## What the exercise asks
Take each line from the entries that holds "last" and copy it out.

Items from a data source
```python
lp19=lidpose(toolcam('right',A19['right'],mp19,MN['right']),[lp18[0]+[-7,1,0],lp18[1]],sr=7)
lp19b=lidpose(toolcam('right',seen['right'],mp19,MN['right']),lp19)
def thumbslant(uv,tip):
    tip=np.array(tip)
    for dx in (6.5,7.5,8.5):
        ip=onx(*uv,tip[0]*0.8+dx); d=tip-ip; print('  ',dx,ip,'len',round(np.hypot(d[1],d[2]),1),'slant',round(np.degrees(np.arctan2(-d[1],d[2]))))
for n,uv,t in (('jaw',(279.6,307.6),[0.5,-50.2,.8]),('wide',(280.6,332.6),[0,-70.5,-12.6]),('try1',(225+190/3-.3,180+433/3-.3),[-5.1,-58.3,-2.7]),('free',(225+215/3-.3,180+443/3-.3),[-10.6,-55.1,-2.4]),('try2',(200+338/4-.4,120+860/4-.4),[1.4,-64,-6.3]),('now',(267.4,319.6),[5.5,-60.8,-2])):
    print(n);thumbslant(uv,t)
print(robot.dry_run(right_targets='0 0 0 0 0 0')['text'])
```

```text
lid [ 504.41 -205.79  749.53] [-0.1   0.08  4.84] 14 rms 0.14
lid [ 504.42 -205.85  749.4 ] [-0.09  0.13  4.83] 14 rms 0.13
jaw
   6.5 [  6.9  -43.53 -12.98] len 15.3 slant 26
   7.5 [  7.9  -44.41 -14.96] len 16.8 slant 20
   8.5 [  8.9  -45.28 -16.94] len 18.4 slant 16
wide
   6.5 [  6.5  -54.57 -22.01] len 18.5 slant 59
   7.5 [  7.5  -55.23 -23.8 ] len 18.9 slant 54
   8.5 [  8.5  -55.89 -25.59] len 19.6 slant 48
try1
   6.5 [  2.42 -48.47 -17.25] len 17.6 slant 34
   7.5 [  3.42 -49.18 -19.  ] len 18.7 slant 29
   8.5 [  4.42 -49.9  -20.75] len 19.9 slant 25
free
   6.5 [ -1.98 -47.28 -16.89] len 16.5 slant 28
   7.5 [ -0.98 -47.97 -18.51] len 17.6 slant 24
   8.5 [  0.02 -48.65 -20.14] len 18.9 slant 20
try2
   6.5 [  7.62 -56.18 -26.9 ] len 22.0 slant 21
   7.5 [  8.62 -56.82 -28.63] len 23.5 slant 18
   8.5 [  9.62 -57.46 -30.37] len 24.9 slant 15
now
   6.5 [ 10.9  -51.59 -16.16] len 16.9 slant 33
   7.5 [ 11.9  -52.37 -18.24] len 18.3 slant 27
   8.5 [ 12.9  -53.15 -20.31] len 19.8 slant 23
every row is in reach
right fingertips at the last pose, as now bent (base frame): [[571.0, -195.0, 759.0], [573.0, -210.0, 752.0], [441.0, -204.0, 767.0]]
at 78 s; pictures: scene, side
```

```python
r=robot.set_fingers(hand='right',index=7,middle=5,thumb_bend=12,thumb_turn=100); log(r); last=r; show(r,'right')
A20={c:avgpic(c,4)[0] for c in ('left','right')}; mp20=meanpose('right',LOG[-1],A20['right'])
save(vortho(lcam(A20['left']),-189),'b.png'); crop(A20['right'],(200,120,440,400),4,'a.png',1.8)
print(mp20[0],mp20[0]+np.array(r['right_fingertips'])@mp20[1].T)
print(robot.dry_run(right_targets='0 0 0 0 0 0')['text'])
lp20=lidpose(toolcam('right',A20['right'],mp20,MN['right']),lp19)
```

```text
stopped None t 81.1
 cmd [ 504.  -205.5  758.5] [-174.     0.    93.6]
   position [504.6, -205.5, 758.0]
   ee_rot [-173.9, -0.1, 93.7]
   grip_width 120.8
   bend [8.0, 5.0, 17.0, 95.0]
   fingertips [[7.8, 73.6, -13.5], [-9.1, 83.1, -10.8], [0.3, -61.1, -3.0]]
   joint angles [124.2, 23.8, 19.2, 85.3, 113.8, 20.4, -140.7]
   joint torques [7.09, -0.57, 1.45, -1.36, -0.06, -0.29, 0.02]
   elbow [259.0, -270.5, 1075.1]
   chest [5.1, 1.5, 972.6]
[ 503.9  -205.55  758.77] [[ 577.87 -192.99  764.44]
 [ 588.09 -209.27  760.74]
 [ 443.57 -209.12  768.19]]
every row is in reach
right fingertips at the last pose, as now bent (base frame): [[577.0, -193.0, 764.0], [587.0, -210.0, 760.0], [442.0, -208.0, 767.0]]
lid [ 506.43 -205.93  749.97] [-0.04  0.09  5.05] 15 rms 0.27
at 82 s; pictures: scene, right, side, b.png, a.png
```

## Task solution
right fingertips at the last pose, as now bent (base frame): [[571.0, -195.0, 759.0], [573.0, -210.0, 752.0], [441.0, -204.0, 767.0]]
r=robot.set_fingers(hand='right',index=7,middle=5,thumb_bend=12,thumb_turn=100); log(r); last=r; show(r,'right')
right fingertips at the last pose, as now bent (base frame): [[577.0, -193.0, 764.0], [587.0, -210.0, 760.0], [442.0, -208.0, 767.0]]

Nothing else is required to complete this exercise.